Safe & Sound?

Text reading: in collaboration with Aisling Gallagher and Calum Perrin, Sydenham Arts Presents Safe and Sound

 

Safe and Sound? is a participatory audio art project by and for disabled people living in Lewisham. This project is a collaboration between Aisling Gallagher, Calum Perrin and Sydenham Arts, supported by Arts Council England.

Aisling and Calum are autistic artists who have experienced lockdown in their own ways. You can read about and listen to some of their work on this website.

Over the summer months and into Autumn, Aisling and Calum collected stories and sounds from disabled people, retelling their experiences, ups and downs of lockdown and the impact of the pandemic on their lives, and the lives of disabled people throughout the UK.

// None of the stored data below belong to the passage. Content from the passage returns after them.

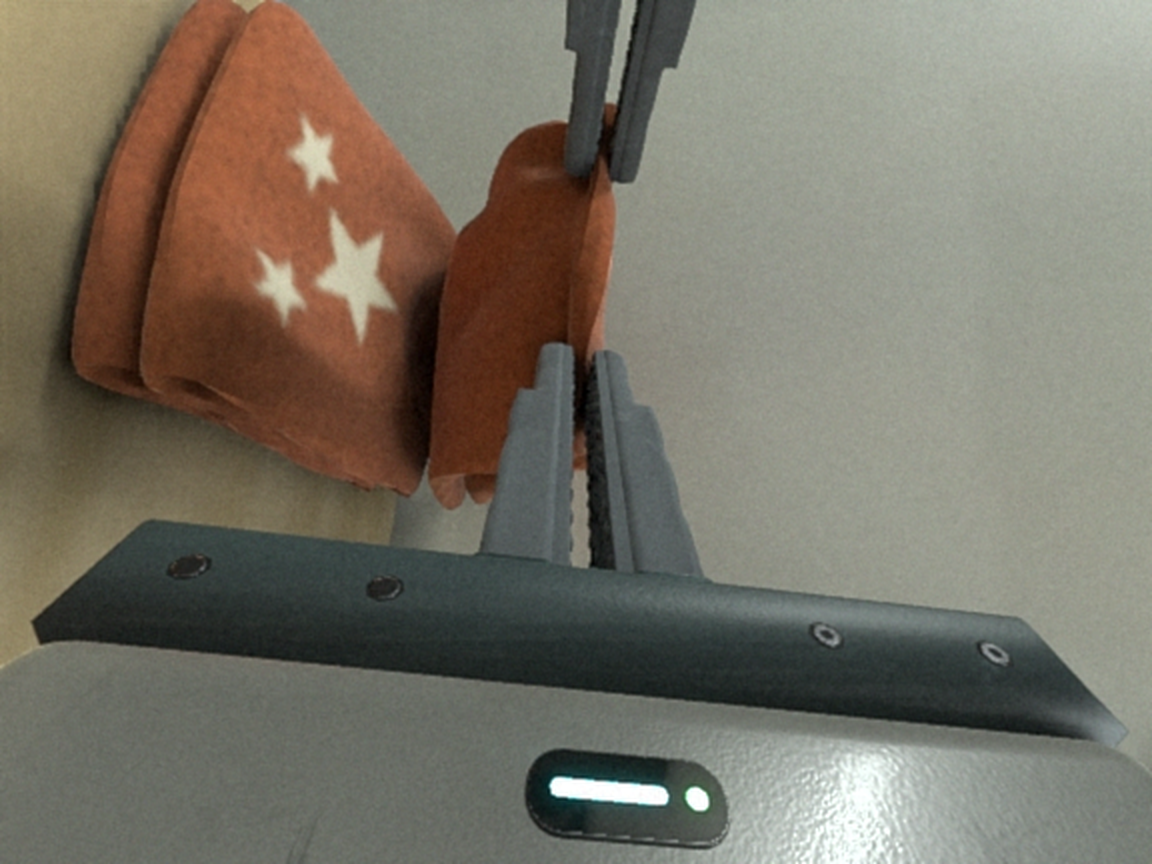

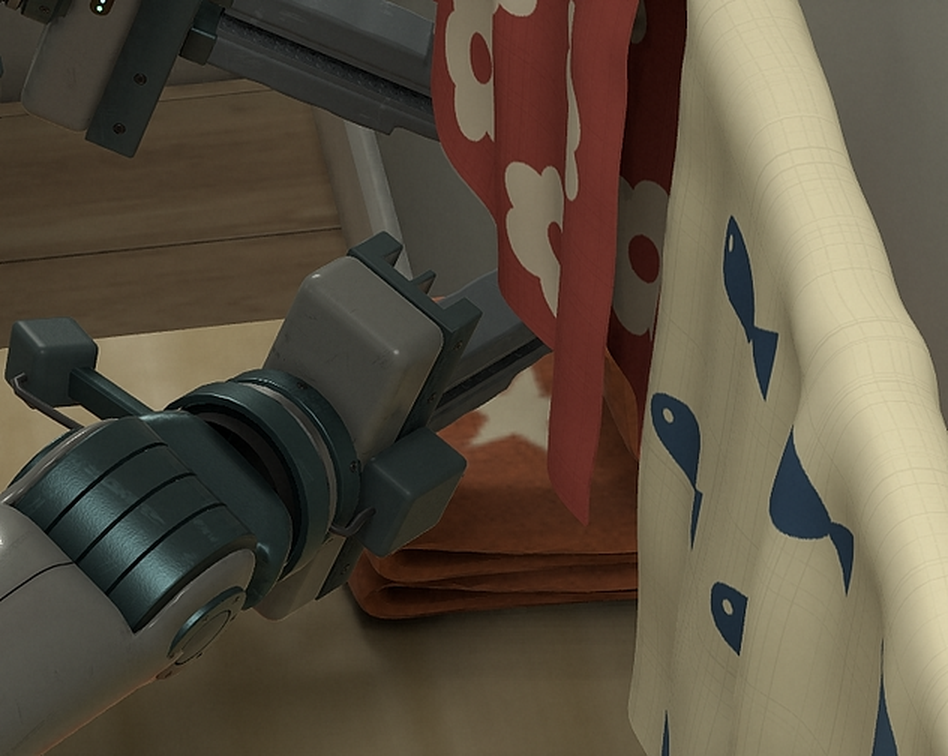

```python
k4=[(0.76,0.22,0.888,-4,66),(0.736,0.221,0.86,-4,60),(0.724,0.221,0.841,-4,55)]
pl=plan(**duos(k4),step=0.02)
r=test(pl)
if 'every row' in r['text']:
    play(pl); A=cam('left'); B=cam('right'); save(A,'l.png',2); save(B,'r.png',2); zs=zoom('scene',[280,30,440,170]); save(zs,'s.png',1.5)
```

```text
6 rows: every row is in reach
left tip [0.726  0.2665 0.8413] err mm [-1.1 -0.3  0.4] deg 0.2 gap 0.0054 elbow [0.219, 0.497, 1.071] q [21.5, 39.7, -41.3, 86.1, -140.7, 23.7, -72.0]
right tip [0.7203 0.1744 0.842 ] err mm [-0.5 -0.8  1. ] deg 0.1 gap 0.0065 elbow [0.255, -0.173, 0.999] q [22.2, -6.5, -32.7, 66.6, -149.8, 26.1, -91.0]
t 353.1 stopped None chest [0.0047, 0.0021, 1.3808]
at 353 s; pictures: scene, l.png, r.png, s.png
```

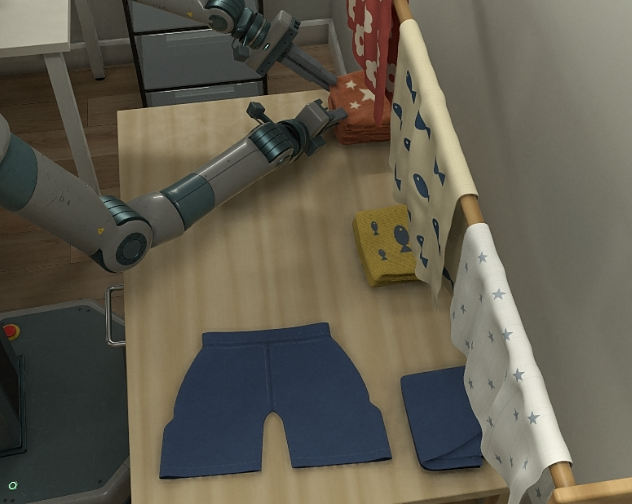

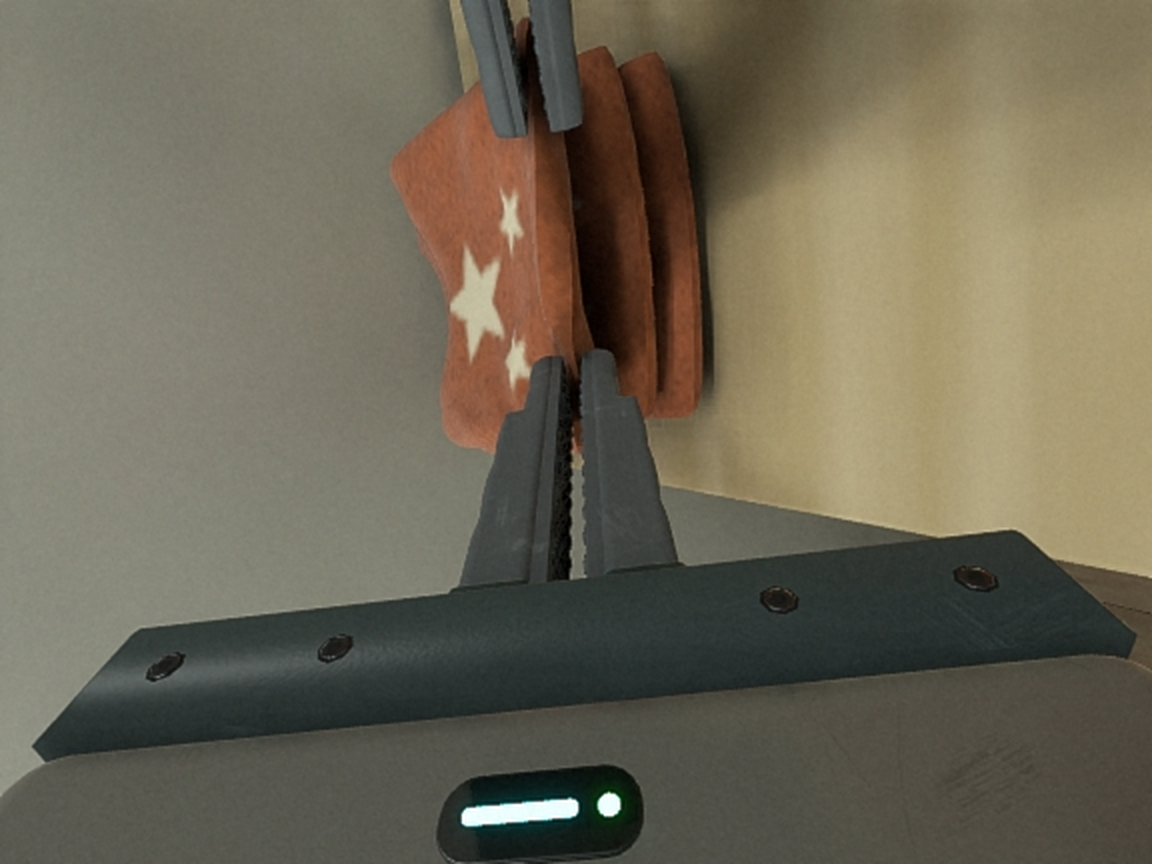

These thoughts, words and soundbites have been compiled to create a living recollection of these unparalleled times, and record the experiences which we can all learn from.

The act of listening is often taken for granted, but as their personal soundscapes shifted during lockdown, we began to listen consciously to the quiet of the outdoors, the newly audible sounds of nature, and the sometimes claustrophobic sounds of the domestic space we were now confined to.

Listen for yourself to the Sounds of Lockdown. A written excerpt of the piece is also available here.

Underneath the video, Aisling Gallagher describes the context of the times this piece is being created in for disabled people,  and how the process has changed what they expected to produce.

Safe and Sound grew out of our experiences as autistic artists over the first period of lockdown. Even though many aspects of our situations were isolating, the sudden change in the soundscape was a relief. The constant, low rumble of London traffic had almost disappeared overnight; both wildlife and human life was suddenly more audible, the rattle of passing bikes replacing the roar of car engines. 

However, being confined to our homes for most of the day presented some other soundscape issues. The hum of the fridge, or the fluorescent light, or the hot water pipes? We couldn’t escape it. The radio in the kitchen, the sound of the bathroom door creaking open, the squeak of a floorboard as we crossed our rooms for the hundredth time that day? We were stuck with them, indefinitely.

As autistic people, this new sound world had greatly affected us, and we wanted to know how other disabled people felt. Although we’re originally from theatre backgrounds, Calum as a sound designer, Aisling as a director, we realised that sound art was the perfect lockdown artistic medium; we could make it at home, and easily collect sounds in a socially distanced way. As Aisling is a Lewisham resident, and very active in their local community, this seemed like a great place to start.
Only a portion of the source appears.